Ho avuto l’onore di lavorare al fianco di Pietro Ferrero e settimanalmente incontravo anche il padre Michele. Sono state alcune delle persone più illuminate che abbia conosciuto. Pietro aveva un disegno e lo raccontava sempre in modo coerente. Il suo racconto diventava quindi così condiviso e conosciuto dalle persone che lavoravano con lui che alla fine era naturale metterlo in pratica e tradurlo in successo aziendale. È la stessa cosa che ho provato a fare a Carlsberg Italia: riscoprirne la storia, raccontarne con coerenza i punti di forza e ripetere sempre le stesse domande per raggiungere gli obiettivi fissati. Gli elementi del successo di un’azienda sono spesso già presenti nell’azienda stessa. Basta solo mescolarli nel modo giusto.

Quanto è facile o difficile portare in azienda un tipo di cultura che contempla il fallimento e l’errore come chiavi di apprendimento e tensione al miglioramento? Cosa può incentivare questo tipo di cultura?

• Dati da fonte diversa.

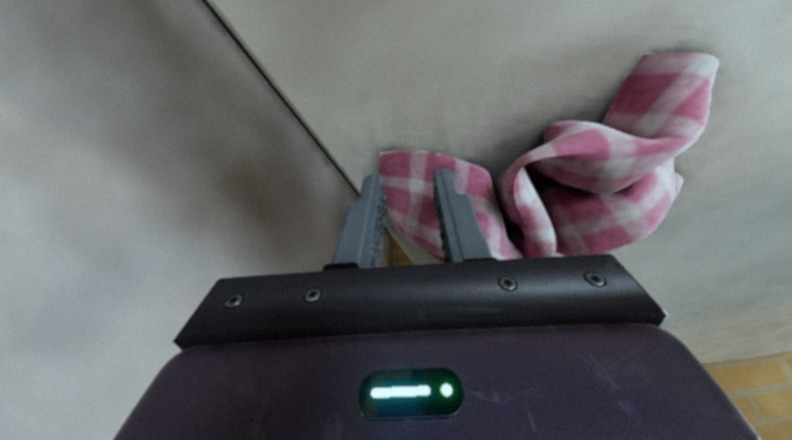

La realtà è questa: non si fallisce mai. Il fallimento è apprendimento. Certo, un fallimento ti rimane impresso. Ma è importante dare la possibilità ai tuoi collaboratori di poter sbagliare e apprendere. Tuttavia una guida è necessaria. Faccio un esempio: a Roma possiamo andarci con il canotto, con il treno o in bicicletta. Una volta impostato l’obiettivo, il come ci si arriva è meno importante: ci si renderà conto che il modo più efficiente è la macchina piuttosto che il treno e si sceglierà una soluzione. L’apprendimento è questo. L’anticamera del fallimento è la mancanza di obiettivi. Mentre un’azienda evolve e continua a imparare, il ruolo del capo è quello di essere l’unico responsabile. E se gli errori sono troppi grossi, a rimetterci sarà soltanto lui.

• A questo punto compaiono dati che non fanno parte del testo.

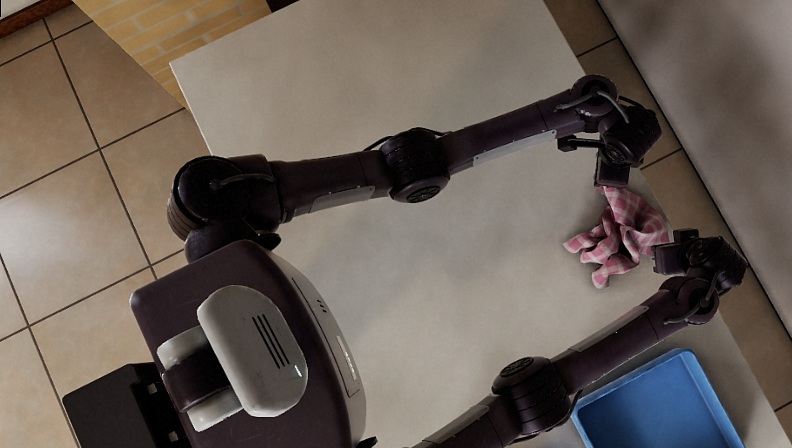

Quali consigli si sente di dare a realtà aziendali medio piccole che hanno la necessità di rilanciarsi come successo a Poretti ma magari non dispongono del coraggio o degli strumenti sufficienti ad avviare il cambiamento?
Il coraggio è una delle poche cose di cui non si può fare a meno. Il mondo d’oggi è complesso e occorre il coraggio di fare le scelte migliori circondati dalle persone giuste. E per quanto le persone che lavorano con te possano essere preparate, anche la fortuna gioca un ruolo chiave. E allora diventa fondamentale anche la capacità di ascoltarsi dentro e di individuare qual è il possibile contributo che si può dare nel rilanciare o sviluppare o portare fuori dalle sabbie mobili la propria azienda. Questo vuol dire anche dover compiere scelte faticose. Ma una volta fatte, occorre essere coerenti. Scegliere una strada vuol dire avere anche il coraggio di proseguirla. Spesso a distruggere un’azienda è un cambio improvviso di una strada intrapresa senza coinvolgere i propri collaboratori e senza spiegarne le motivazioni.

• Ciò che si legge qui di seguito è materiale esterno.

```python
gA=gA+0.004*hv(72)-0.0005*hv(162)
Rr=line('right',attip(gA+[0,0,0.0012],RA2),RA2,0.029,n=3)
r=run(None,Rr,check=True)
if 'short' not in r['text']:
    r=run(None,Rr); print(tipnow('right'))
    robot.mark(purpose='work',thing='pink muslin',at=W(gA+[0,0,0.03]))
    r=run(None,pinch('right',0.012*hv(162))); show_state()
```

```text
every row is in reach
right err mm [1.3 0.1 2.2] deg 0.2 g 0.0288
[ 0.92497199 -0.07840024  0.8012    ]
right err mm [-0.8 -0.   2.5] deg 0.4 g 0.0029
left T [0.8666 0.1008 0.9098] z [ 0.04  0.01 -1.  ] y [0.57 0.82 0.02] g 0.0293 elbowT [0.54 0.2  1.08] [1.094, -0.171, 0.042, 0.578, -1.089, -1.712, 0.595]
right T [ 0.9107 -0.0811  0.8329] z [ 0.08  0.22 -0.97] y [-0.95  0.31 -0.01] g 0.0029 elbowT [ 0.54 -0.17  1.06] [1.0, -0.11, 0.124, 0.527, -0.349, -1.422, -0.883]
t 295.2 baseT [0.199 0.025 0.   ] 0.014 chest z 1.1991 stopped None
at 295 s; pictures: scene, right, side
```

Che ruolo ha il digitale in Carlsberg Italia?
Sul digitale stiamo lavorando molto. Credo di avere indovinato le strade che percorreremo nel prossimo futuro. Si tratta di un percorso che ha una sua coerenza. Un po’ come per tutti cambiamenti, il digitale impone un cambio di mentalità. Spesso le persone semplificano i concetti e guardano al digitale come a semplici canali di comunicazione o advertising, che in realtà è solo un pezzo della grande catena di valore che dobbiamo essere in grado di produrre. Siamo in fase di test su più fronti e a partire dall’anno prossimo saremo in grado di raccontare un nuovo pezzo della nostra storia. Comincio ad anticipare questo: “digitale” per Carlsberg Italia vorrà dire soprattutto customer experience e straordinarietà dell’esperienza che si dovrà tradurre sempre di più in consapevolezza dell’acquisto e del consumo.